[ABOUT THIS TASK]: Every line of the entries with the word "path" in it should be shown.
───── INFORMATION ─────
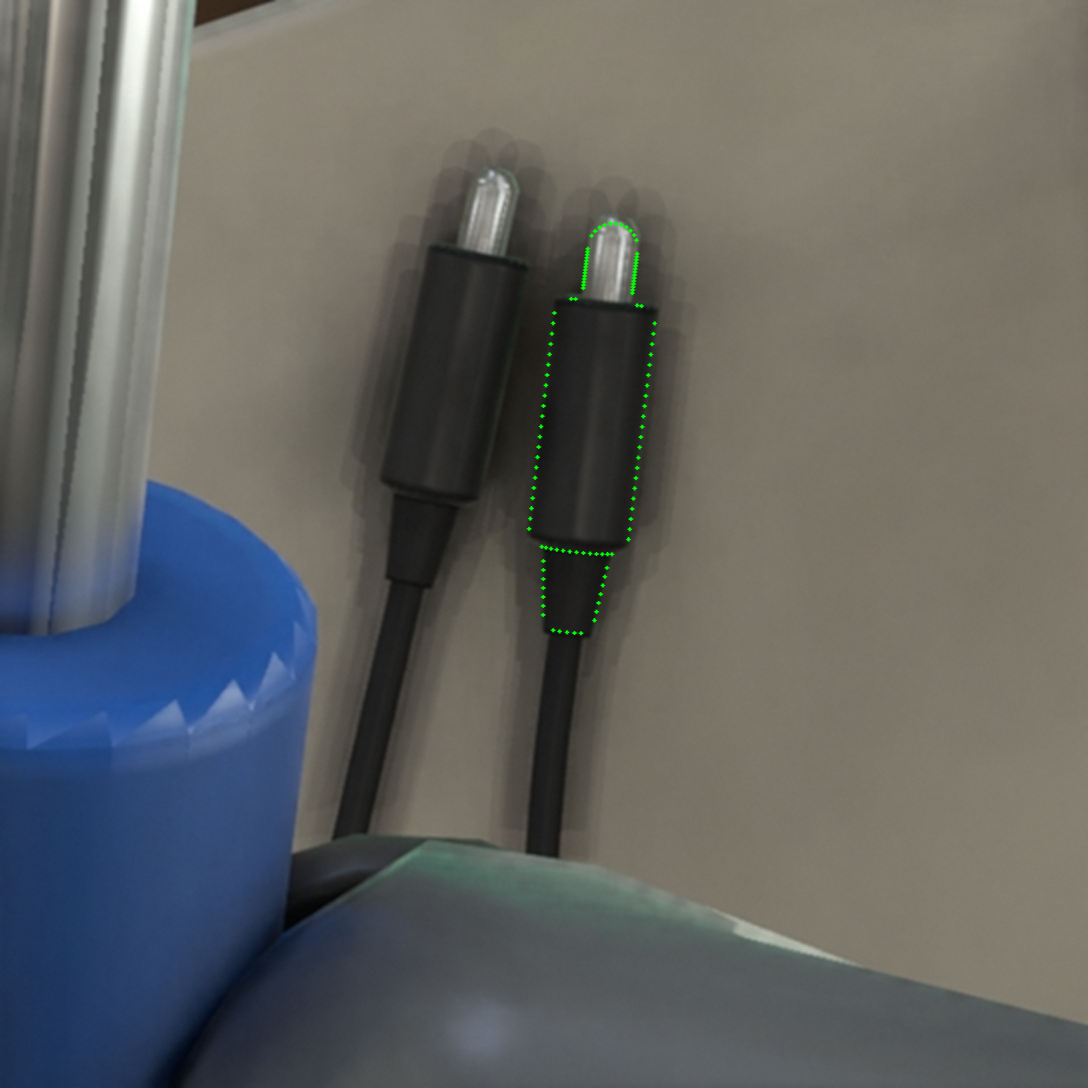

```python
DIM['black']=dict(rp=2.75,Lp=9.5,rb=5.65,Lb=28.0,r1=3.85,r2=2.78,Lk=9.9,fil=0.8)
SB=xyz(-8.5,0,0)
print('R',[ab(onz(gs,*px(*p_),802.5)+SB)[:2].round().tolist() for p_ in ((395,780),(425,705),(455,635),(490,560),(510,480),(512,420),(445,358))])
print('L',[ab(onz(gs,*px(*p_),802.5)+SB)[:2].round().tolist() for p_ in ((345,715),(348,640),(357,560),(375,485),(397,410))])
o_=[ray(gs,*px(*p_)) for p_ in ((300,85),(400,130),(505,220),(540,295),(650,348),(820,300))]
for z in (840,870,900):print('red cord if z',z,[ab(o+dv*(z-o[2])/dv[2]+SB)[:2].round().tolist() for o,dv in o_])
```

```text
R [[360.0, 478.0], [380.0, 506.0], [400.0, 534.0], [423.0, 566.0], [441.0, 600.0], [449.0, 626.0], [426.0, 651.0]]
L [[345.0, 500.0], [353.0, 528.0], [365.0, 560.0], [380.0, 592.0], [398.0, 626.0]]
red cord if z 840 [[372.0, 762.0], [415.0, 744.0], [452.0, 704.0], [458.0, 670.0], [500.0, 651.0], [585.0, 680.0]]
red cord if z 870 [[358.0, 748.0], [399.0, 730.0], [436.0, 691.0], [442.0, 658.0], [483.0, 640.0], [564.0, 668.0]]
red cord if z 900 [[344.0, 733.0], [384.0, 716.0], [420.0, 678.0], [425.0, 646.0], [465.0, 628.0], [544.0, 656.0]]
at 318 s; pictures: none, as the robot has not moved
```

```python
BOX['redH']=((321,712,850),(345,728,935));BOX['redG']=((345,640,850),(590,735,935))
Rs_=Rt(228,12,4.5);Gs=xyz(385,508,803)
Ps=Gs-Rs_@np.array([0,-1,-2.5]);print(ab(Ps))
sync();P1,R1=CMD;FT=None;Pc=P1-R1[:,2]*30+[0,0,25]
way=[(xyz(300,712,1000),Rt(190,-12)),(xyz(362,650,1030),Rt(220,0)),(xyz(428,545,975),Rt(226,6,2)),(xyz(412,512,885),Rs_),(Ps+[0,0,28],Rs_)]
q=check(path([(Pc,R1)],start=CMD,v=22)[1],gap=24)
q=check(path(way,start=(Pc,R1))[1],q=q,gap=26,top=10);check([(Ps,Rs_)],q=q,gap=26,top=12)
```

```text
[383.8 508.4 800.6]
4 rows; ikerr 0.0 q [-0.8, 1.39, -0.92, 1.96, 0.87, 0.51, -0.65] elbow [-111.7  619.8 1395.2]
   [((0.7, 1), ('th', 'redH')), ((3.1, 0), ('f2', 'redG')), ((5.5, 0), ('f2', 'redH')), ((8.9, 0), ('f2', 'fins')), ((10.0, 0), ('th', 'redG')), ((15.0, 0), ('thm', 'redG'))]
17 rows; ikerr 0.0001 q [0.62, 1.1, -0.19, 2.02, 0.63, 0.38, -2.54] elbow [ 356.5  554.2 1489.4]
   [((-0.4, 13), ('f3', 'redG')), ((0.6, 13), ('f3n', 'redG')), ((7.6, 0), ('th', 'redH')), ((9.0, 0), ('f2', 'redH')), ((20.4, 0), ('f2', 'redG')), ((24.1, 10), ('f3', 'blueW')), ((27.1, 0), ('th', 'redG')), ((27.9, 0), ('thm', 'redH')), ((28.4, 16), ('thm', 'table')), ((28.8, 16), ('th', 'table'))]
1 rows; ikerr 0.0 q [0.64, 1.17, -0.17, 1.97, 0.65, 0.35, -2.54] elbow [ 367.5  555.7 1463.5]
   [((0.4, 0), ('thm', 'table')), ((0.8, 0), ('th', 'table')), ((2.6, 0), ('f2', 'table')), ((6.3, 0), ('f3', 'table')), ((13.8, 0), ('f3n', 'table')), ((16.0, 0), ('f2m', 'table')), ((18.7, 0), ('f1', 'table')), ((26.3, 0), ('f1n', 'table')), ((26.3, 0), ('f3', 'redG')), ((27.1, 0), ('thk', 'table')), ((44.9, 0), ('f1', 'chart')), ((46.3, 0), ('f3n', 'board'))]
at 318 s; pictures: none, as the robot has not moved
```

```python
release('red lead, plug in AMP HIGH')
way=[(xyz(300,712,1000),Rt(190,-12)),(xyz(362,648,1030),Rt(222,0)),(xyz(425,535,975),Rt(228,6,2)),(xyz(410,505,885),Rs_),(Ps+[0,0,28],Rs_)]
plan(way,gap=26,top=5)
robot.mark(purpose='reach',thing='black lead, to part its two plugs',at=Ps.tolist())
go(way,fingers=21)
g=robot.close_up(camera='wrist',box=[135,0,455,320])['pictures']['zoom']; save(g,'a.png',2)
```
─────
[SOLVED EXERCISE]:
q=check(path([(Pc,R1)],start=CMD,v=22)[1],gap=24)
q=check(path(way,start=(Pc,R1))[1],q=q,gap=26,top=10);check([(Ps,Rs_)],q=q,gap=26,top=12)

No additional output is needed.